I assert that an "unrecognizable encrypted message" will be a random sequence of bits. Is my assertion correct?
It's neither correct or incorrect because the specific notion of randomness hasn't been specified. Your statement is falsifiable, however, since sometimes a non-random string of bits is what you want to get out, if what you would expect to get out normally was also non-random. And you want them to be non-random in the same way.
Should I be using the phrase "high entropy" instead of "random"?
No. This was the notion of random I pointed out that didn't work. If you add 16 zeros to the front of a gigabit random message, that's pretty recogizable, even though the entropy is may be very close to maximum.
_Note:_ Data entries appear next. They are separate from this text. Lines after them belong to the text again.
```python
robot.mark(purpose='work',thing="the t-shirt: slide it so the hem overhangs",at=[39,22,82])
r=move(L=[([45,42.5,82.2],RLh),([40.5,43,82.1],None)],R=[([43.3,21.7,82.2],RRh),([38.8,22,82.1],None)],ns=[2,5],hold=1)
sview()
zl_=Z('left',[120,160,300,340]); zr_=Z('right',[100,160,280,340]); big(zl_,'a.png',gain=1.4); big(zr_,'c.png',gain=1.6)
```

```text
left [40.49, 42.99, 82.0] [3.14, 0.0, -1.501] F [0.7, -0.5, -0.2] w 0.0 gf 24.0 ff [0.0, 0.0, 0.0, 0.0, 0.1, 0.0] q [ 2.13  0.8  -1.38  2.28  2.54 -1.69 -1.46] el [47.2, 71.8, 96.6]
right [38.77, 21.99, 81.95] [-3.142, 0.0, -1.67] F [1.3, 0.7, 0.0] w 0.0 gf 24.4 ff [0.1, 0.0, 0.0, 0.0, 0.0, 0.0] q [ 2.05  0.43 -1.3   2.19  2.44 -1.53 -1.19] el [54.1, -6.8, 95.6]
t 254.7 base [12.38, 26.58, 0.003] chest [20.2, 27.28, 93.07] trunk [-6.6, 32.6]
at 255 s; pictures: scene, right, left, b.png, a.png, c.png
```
Of course, this assumes there is no other way to detect a hidden message besides reversing the stego process and testing the result.
Don't count on it. Statistical tests can find correlations you hadn't suspected were there. In fact, for some message types, _not_ finding the correlations may indicate dithering, or maybe a steganographic message.
property 3) the reverse stego process should product frequent "false hits". In other words, the reverse stego process should frequently produce high entropy bit sequences, even if there is no hidden message.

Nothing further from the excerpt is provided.